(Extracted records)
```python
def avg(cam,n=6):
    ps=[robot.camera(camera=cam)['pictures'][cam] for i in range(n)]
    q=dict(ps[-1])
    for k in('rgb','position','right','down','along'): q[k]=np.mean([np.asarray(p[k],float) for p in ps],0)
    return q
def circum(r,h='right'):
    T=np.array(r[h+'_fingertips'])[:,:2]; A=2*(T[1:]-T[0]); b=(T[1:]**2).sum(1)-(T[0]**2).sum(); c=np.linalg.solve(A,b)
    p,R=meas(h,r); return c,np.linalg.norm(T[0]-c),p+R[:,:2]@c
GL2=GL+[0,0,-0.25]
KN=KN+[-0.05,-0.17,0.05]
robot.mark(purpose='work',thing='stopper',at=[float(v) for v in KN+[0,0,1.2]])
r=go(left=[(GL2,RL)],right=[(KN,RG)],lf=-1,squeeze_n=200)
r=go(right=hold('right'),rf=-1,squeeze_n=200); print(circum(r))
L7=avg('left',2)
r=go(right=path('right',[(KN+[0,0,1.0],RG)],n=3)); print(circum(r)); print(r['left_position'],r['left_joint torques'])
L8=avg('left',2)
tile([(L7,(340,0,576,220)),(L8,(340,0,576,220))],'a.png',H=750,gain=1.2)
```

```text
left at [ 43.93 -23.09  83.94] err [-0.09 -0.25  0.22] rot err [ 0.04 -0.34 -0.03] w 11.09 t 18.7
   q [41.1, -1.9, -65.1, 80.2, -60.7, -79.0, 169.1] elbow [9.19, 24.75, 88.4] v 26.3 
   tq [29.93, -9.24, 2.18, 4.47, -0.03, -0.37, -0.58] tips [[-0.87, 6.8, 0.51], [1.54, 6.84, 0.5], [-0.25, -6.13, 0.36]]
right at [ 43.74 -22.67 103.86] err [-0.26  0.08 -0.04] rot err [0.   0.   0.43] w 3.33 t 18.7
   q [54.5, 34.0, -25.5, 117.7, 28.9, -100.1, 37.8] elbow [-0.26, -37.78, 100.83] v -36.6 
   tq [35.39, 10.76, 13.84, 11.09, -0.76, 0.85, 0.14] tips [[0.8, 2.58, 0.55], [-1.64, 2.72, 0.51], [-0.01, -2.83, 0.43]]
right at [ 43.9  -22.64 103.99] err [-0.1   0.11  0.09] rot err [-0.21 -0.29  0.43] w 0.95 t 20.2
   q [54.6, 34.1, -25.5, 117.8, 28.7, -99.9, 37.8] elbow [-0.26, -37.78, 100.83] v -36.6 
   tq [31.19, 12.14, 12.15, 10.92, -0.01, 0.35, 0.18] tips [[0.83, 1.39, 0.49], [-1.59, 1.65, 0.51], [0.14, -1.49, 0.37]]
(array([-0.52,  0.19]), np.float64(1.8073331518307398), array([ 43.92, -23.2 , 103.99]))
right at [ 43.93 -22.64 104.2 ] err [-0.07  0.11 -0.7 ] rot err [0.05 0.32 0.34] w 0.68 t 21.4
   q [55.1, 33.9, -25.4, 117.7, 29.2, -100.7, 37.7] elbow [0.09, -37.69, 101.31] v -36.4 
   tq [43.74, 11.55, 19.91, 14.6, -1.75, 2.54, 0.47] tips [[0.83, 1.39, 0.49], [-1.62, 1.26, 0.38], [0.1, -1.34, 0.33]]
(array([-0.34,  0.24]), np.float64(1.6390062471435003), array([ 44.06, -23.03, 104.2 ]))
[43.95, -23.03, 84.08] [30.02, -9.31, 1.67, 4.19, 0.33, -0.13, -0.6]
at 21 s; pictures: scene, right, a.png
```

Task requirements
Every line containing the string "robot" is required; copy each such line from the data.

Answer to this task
    ps=[robot.camera(camera=cam)['pictures'][cam] for i in range(n)]
robot.mark(purpose='work',thing='stopper',at=[float(v) for v in KN+[0,0,1.2]])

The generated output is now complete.